Researchers presented their findings from two new trials at the American Diabetes Association (ADA) 2017 Scientific Sessions on June 12, 2017. The FDA also warned about this risk in a May 16, 2017 drug safety communication.

A number of individuals who took Invokana and then suffered from serious injuries have filed lawsuits against manufacturer Janssen Pharmaceuticals and its parent company Johnson & Johnson (J&J). On December 7, 2016, the U.S. Judicial Panel on Multidistrict Litigation (JPML) consolidated all federally filed cases into the District Court of New Jersey for pre-trial proceedings.

Studies Show Invokana Increases Risk of Leg and Foot Amputations

In May 2015, the FDA warned doctors and patients that Invokana had been linked to diabetic ketoacidosis (DKA), a serious condition in which the blood becomes too acidic. Complications include dehydration, coma, and in some instances, even death.

Now, two years later, the FDA has alerted doctors and patients of a new risk, stating that Invokana “causes an increased risk of leg and foot amputations.” The administration has required the manufacturers to update their label warnings. They based this latest change on the two clinical trials mentioned above, which are:

  1. CANVAS (Canagliflozin Cardiovascular Assessment Study); and
  2. CANVAS-R (A Study of the Effects of Canagliflozin on Renal Endpoints in Adult Participants with Type 2 Diabetes Mellitus)
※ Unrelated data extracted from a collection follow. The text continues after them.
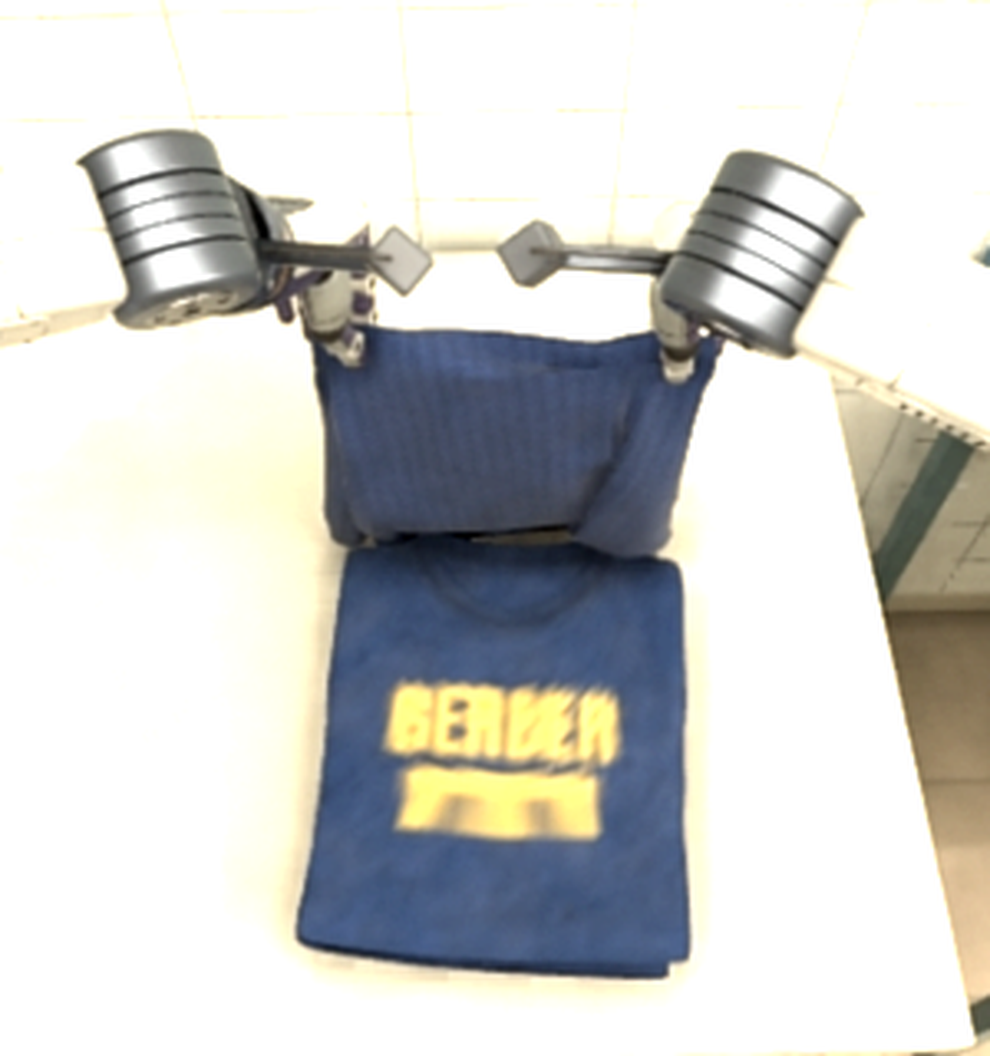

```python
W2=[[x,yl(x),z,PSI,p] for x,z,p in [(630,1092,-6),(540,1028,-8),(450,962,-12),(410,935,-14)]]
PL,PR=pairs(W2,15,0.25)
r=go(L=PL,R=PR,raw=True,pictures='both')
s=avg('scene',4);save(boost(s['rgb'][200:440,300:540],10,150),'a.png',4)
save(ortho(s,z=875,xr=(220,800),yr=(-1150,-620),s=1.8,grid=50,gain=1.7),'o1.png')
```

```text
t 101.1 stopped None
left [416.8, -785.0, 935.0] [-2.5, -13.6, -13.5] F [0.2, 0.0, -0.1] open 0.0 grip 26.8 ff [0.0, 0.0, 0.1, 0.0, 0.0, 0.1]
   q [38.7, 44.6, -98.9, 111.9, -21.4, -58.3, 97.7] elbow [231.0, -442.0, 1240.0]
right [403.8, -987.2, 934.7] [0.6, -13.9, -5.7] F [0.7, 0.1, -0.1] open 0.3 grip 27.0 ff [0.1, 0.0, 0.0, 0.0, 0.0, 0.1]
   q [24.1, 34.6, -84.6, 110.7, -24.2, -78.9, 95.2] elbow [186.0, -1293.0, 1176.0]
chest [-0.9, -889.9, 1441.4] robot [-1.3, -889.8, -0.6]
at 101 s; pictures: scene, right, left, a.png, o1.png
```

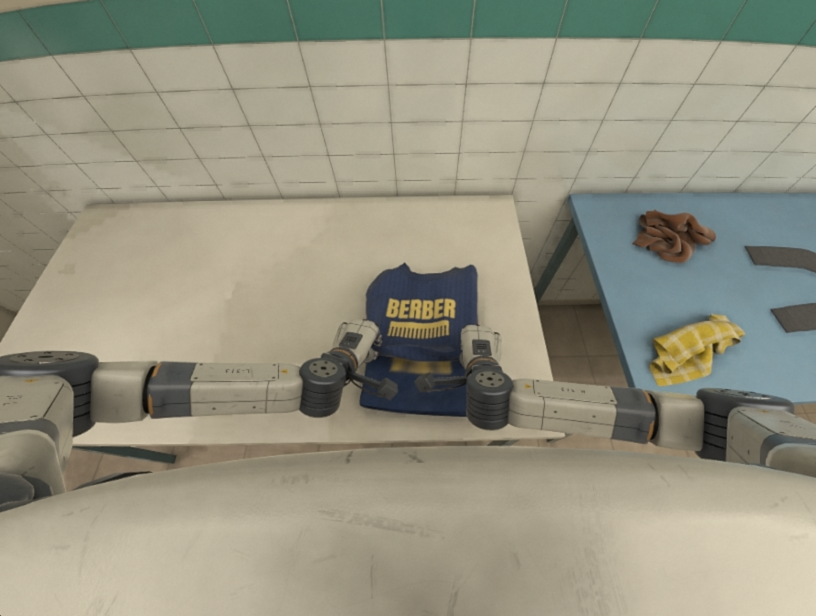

The studies showed that Invokana reduced cardiovascular events by 14 percent, and cut the rate of renal decline by 40 percent, but at the same time, doubled the risk for lower-limb amputations. The cardiovascular results were similar to other studies showing benefits from SGLT2-inhibitors, like Invokana, but also revealed a significant rise in the risk for amputations. Most amputations that occurred were of the toe or metatarsal.

The FDA required the manufacturer of Invokana to add a boxed warning for this risk—the highest level of warning possible on a drug label. They also required manufacturers of similar drugs to add warnings regarding amputation risks to their labels.

“Prescribers and patients will need to balance the positive and negative events from the CANVAS trial in clinical decision-making,” lead author John Buse, M.D., told Medscape.

Studies Show Invokana Increases Risk of Leg and Foot Amputations

Patients taking Invokana have also struggled with other health issues, including urinary tract infections and kidney failure. The reports of side effects were so concerning that in their 2014 issue of QuarterWatch, the Institute for Safe Medication Practices (ISMP) questioned the drug’s safety: “Also, early signals for a new kind of diabetes drug, canagliflozin (INVOKANA) raise questions about whether enough is known about this agent to be assured that its benefits outweigh its risks.”